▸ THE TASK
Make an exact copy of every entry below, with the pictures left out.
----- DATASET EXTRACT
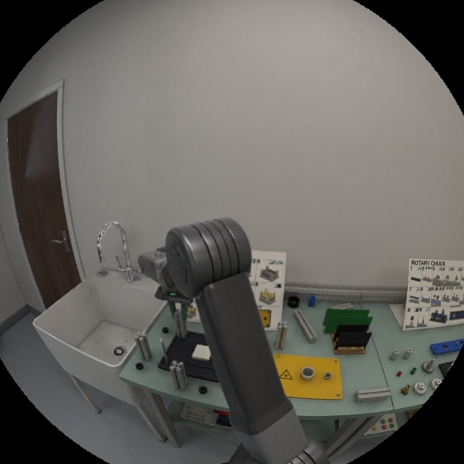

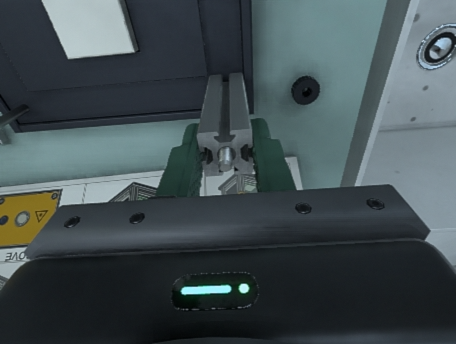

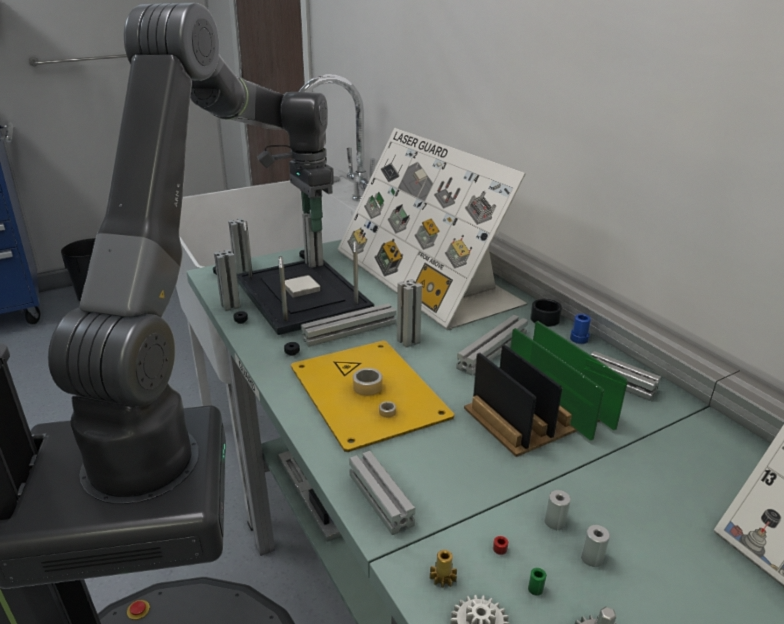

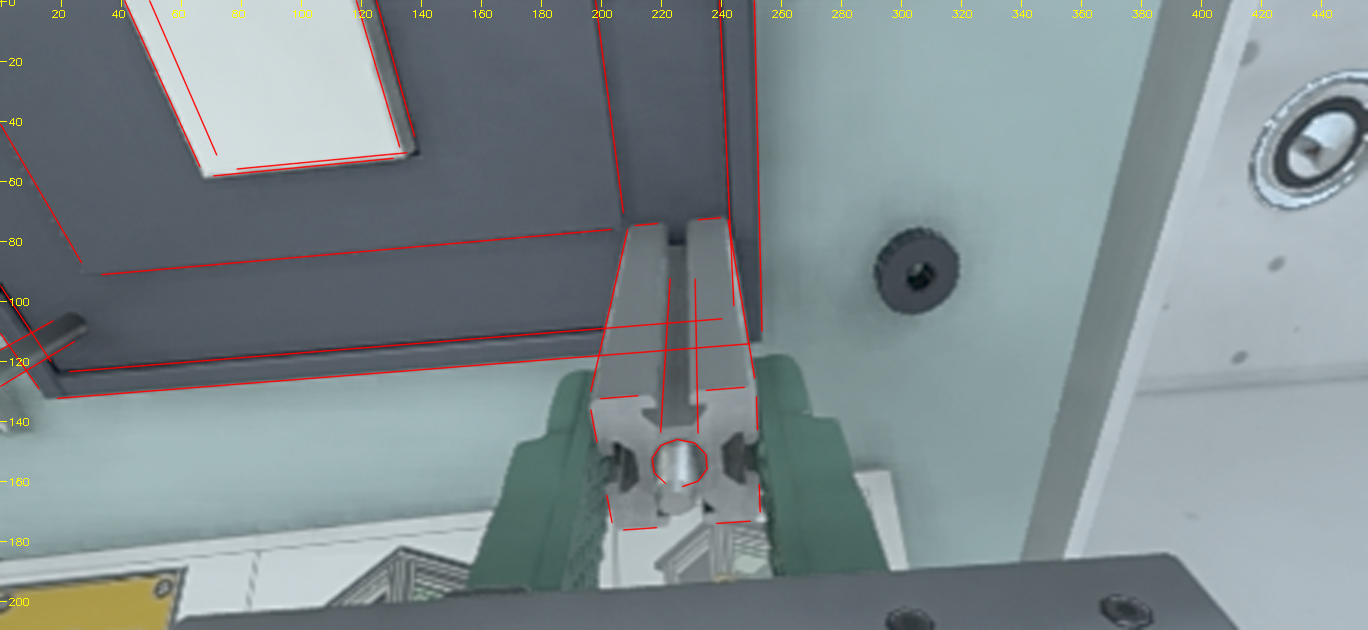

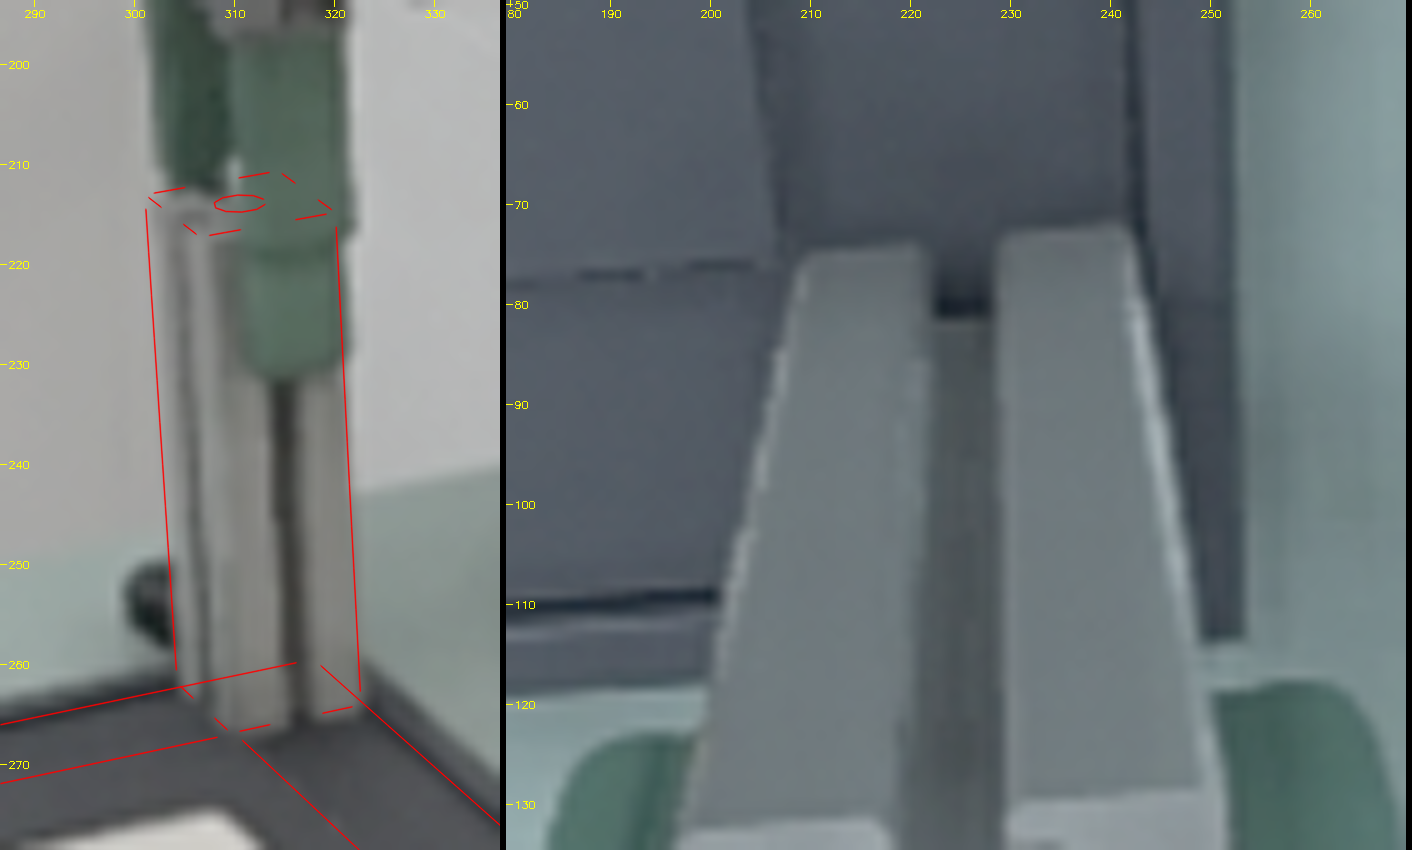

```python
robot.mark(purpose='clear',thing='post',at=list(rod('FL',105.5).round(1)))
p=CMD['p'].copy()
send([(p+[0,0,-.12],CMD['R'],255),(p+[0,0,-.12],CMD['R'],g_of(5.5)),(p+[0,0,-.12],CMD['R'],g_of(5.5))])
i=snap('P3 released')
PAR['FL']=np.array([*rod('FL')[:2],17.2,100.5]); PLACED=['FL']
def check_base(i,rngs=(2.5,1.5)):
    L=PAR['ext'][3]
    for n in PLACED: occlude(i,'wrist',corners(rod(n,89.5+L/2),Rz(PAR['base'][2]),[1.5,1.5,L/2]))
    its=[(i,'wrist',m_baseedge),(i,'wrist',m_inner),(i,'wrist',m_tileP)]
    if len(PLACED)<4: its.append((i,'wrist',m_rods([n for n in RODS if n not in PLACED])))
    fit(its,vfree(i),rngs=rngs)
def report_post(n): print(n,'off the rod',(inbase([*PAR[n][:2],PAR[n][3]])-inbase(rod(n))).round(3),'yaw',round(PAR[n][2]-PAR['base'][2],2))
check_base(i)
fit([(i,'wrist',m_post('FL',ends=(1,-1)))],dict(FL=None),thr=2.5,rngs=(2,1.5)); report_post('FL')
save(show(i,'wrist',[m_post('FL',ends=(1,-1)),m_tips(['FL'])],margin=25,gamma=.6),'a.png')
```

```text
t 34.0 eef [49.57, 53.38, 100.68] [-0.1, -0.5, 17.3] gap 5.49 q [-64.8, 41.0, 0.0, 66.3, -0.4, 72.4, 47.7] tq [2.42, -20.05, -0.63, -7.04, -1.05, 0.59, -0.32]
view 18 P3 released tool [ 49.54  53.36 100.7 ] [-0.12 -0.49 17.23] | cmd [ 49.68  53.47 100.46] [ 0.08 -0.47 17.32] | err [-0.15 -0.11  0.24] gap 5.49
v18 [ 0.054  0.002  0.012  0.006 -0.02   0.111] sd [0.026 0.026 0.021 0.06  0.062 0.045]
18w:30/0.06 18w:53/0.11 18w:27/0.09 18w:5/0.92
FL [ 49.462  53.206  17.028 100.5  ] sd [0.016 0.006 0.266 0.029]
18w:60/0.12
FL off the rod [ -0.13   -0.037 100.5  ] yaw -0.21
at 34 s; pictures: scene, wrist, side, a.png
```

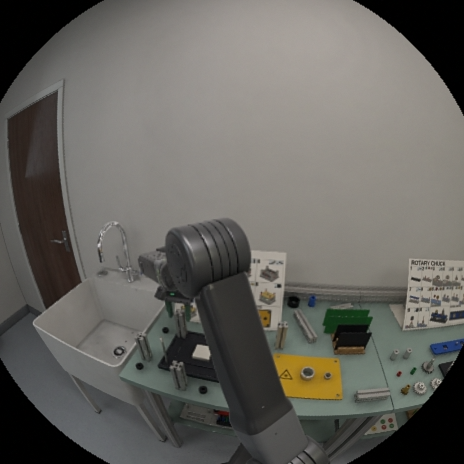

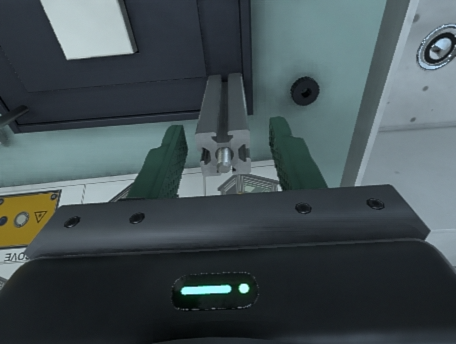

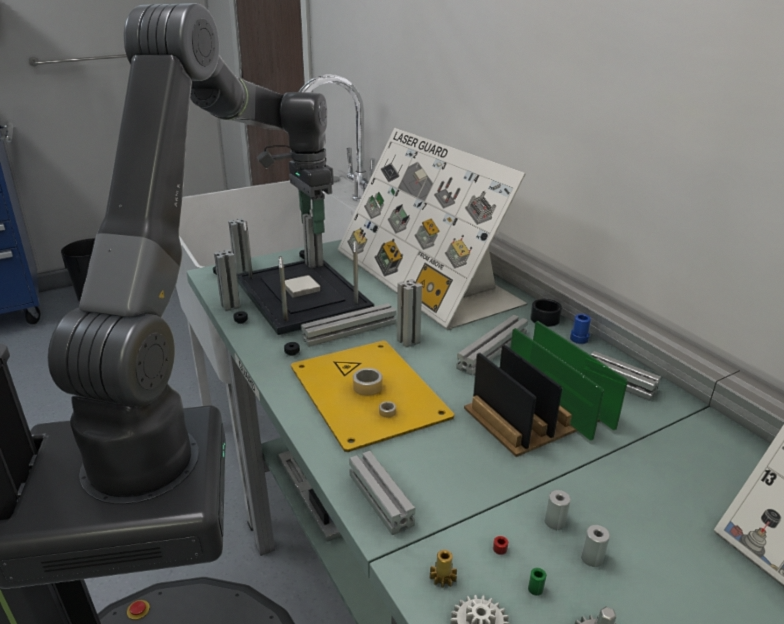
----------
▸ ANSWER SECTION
```python
robot.mark(purpose='clear',thing='post',at=list(rod('FL',105.5).round(1)))
p=CMD['p'].copy()
send([(p+[0,0,-.12],CMD['R'],255),(p+[0,0,-.12],CMD['R'],g_of(5.5)),(p+[0,0,-.12],CMD['R'],g_of(5.5))])
i=snap('P3 released')
PAR['FL']=np.array([*rod('FL')[:2],17.2,100.5]); PLACED=['FL']
def check_base(i,rngs=(2.5,1.5)):
    L=PAR['ext'][3]
    for n in PLACED: occlude(i,'wrist',corners(rod(n,89.5+L/2),Rz(PAR['base'][2]),[1.5,1.5,L/2]))
    its=[(i,'wrist',m_baseedge),(i,'wrist',m_inner),(i,'wrist',m_tileP)]
    if len(PLACED)<4: its.append((i,'wrist',m_rods([n for n in RODS if n not in PLACED])))
    fit(its,vfree(i),rngs=rngs)
def report_post(n): print(n,'off the rod',(inbase([*PAR[n][:2],PAR[n][3]])-inbase(rod(n))).round(3),'yaw',round(PAR[n][2]-PAR['base'][2],2))
check_base(i)
fit([(i,'wrist',m_post('FL',ends=(1,-1)))],dict(FL=None),thr=2.5,rngs=(2,1.5)); report_post('FL')
save(show(i,'wrist',[m_post('FL',ends=(1,-1)),m_tips(['FL'])],margin=25,gamma=.6),'a.png')
```

```text
t 34.0 eef [49.57, 53.38, 100.68] [-0.1, -0.5, 17.3] gap 5.49 q [-64.8, 41.0, 0.0, 66.3, -0.4, 72.4, 47.7] tq [2.42, -20.05, -0.63, -7.04, -1.05, 0.59, -0.32]
view 18 P3 released tool [ 49.54  53.36 100.7 ] [-0.12 -0.49 17.23] | cmd [ 49.68  53.47 100.46] [ 0.08 -0.47 17.32] | err [-0.15 -0.11  0.24] gap 5.49
v18 [ 0.054  0.002  0.012  0.006 -0.02   0.111] sd [0.026 0.026 0.021 0.06  0.062 0.045]
18w:30/0.06 18w:53/0.11 18w:27/0.09 18w:5/0.92
FL [ 49.462  53.206  17.028 100.5  ] sd [0.016 0.006 0.266 0.029]
18w:60/0.12
FL off the rod [ -0.13   -0.037 100.5  ] yaw -0.21
at 34 s; pictures: scene, wrist, side, a.png
```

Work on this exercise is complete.